6–7 Eylül 1955 Olayları ile Yüzleşilmeli, Halkların Eşitliğinin ve Kardeşliğinin Koşulları Yaratılmalıdır…

Türkiye’nin karanlık ve utanç sayfalarından biri de 6–7 Eylül 1955 olaylarıdır. Atatürk’ün Selanik’teki evinin kundaklandığı tertip ve yalan haberleri üzerine yürütülen propaganda ile harekete geçirilen hazırlanmış ekipler, insanlıkdışı bir olay gerçekleştirdiler.

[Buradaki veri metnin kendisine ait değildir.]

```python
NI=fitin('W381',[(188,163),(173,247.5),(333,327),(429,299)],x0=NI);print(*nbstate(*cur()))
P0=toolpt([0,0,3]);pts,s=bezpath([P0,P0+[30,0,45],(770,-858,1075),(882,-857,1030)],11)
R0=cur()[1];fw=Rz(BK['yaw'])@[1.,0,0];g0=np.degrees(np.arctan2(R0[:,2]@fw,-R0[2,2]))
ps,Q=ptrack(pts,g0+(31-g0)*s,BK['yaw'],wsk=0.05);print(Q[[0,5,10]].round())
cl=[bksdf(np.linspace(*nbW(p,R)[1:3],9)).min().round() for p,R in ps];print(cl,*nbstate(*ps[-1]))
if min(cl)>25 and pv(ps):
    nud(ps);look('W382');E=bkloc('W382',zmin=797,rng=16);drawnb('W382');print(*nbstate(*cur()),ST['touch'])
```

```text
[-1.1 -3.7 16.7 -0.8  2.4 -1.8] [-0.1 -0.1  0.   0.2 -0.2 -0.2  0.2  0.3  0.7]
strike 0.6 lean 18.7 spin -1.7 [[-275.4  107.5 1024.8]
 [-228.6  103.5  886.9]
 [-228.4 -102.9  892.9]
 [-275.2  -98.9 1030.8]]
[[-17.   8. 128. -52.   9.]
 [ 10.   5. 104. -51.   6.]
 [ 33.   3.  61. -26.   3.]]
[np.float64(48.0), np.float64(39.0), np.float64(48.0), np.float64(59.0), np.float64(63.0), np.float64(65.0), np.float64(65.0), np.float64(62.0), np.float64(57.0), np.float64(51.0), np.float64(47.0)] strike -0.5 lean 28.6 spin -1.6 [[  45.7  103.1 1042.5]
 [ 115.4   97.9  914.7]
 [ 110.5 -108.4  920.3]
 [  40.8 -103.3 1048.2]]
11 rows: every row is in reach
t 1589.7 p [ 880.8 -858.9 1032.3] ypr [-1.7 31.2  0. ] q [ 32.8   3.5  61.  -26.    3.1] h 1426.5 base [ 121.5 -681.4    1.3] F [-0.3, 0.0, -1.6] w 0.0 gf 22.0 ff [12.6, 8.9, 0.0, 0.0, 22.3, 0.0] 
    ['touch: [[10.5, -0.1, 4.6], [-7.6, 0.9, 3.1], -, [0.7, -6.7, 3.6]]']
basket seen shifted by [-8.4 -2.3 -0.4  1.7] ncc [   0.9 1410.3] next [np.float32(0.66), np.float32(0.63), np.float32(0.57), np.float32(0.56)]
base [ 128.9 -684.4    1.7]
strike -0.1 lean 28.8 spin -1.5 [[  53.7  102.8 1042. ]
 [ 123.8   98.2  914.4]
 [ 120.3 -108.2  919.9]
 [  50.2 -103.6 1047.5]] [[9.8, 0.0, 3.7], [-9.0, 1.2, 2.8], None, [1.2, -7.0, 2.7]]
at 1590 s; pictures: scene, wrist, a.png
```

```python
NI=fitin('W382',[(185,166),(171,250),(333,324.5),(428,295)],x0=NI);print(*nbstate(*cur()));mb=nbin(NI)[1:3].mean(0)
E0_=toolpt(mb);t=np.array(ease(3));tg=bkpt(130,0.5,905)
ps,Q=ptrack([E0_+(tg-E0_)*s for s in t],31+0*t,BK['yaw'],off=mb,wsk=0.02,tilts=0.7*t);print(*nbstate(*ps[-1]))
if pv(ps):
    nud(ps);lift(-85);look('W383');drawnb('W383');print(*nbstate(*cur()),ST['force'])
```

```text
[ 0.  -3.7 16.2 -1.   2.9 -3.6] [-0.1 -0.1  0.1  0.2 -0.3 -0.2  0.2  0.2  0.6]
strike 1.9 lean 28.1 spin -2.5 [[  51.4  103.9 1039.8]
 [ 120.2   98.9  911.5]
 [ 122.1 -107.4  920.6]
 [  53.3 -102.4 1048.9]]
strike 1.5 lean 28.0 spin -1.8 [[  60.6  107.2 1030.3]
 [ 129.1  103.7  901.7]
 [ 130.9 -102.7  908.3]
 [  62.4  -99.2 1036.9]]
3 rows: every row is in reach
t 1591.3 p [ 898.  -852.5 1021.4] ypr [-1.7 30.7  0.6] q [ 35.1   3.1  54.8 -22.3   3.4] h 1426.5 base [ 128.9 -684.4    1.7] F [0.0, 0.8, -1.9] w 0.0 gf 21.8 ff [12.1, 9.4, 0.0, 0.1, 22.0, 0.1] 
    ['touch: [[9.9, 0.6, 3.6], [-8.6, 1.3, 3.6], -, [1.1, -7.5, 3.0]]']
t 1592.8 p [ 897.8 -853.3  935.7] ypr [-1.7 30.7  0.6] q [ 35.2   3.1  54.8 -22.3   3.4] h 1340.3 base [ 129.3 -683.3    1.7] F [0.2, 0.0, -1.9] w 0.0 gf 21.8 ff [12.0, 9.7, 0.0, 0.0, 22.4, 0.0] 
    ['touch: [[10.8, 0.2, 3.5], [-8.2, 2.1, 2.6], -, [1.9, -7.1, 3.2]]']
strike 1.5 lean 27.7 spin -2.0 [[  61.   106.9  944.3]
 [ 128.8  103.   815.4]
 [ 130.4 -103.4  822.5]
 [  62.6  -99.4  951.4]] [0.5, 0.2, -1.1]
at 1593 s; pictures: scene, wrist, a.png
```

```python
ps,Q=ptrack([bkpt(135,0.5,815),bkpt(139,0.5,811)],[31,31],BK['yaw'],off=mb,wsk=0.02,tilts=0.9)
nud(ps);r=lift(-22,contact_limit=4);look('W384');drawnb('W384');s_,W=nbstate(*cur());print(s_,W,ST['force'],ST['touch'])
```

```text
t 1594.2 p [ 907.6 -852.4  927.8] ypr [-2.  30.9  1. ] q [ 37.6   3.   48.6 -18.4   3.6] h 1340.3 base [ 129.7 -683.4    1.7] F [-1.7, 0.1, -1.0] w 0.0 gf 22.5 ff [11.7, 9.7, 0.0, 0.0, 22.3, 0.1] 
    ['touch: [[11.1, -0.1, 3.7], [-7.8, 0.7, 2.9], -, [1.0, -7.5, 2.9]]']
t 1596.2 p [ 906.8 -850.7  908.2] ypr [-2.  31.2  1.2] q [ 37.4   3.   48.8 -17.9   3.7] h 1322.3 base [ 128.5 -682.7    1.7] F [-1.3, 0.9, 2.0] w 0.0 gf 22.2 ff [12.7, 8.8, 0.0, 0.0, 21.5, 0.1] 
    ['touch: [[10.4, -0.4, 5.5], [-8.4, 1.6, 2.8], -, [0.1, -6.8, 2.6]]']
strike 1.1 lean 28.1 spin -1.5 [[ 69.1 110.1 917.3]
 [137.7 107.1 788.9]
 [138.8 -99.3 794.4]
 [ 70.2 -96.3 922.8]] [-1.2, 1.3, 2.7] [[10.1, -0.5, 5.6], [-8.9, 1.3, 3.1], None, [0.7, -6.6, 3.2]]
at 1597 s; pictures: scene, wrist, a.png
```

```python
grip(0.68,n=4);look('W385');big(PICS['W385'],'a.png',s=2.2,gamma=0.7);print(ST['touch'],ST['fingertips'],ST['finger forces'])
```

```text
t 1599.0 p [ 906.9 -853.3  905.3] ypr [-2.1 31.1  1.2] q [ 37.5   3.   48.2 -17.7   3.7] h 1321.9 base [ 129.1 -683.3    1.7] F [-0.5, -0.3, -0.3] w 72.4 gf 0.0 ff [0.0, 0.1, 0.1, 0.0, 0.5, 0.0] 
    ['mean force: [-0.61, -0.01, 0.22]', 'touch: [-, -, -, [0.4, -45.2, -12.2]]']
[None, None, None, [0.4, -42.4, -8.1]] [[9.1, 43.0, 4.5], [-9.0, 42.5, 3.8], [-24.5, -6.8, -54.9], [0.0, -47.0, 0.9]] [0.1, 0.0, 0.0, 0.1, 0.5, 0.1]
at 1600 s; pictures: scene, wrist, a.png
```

Başta Rum yurttaşlarımız olmak üzere, Ermeni, Yahudi ve Müslüman olmayan yurttaşlara yönelik saldırı ve katliam Türkiye’nin hala hesaplaşmadığı, hasıraltı edilen karanlık ve acı tertiplerden biridir.

Başta İstanbul olmak üzere İzmir ve Adalar’da Rumlara karşı 6 Eylül’de başlayan ve 7 Eylül’de sürdürülen saldırı ve yağma harekâtında, Rum, Ermeni ve Yahudi 12 kişi katledildi, yüzlerce insan yaralandı, yaklaşık 400 kadına tecavüz edildi. Polisin önceden belirlendiği anlaşılan ev ve işyerlerine yönelen saldırganları engellemek için hiçbir teşebbüste bulunmadığı olaylarda, İstanbul’da Beyoğlu, Kumkapı, Samatya ve Yedikule’de 5000 civarında dükkân yağmalandı, onlarca Rum Ortodoks kilisesi tahrip edildi.

Bu saldırıdan sonra can güvenliği kalmayan Rum yurttaşlarımız büyük ölçüde göç etti ve Türkiye’de sadece bir avuç Rum azınlık kaldı, büyük bir kültürel fakirleşme yaşandı.

Geçmişiyle yüzleşmeyi beceremeyen, yaşanan acılardan dolayı özür dilemeyi başaramayan, aynı topraklar üzerinde birlikte yaşayan halkların eşit ve özgür birlikteliğini sağlayamayan toplumlar, yeni utanç tabloları sunmaya da mahkûm olurlar.

Ne yazık ki, günümüzde de halklarımızı huzursuz eden gelişmelerle karşı karşıyayız. “Soy- sop” tartışmaları sürerken, “soydaş” edebiyatı yapılırken, bir yandan da kan akıtarak namaz kılınacak camilerden söz edilebiliyor. Türk ve Sünni kimliği ve inancı üzerinden hızla süren bir yabancılaştırma ve ayrıştırma süreci işletiliyor. Alevilere yönelik hakaretler dinmiyor. Irkçı propaganda olağanlaşıyor.

Kürt sorununun eşit haklara dayalı demokratik ve barışçı çözümü, başta Suriye olmak üzere tüm Ortadoğu’daki halklarla inanç ve milliyet ayrımı yapmaksızın, tüm inanç, kimlik ve dillerin eşit ve özgür yaşayacağı bir arayış yerine, dinler, mezhepler ve milliyetler ayrımı ve ayrışması üzerinden bir kapışmanın hazırlıkları yapılıyor.

Halkların Demokratik Kongresi olarak, 6-7 Eylül utancını bir kez daha hatırlatırken, tüm dillerden, kimlik ve inançlardan halklarımıza çağrımız, egemenlerin zehirli diline itibar etmemeleri, hazırlanan tuzakları ellerinin tersiyle itmeleridir. Bunun için barış, eşitlik ve özgürlük mücadelesini yükseltmek gerektiğini bir kez daha ısrarla belirtiyoruz.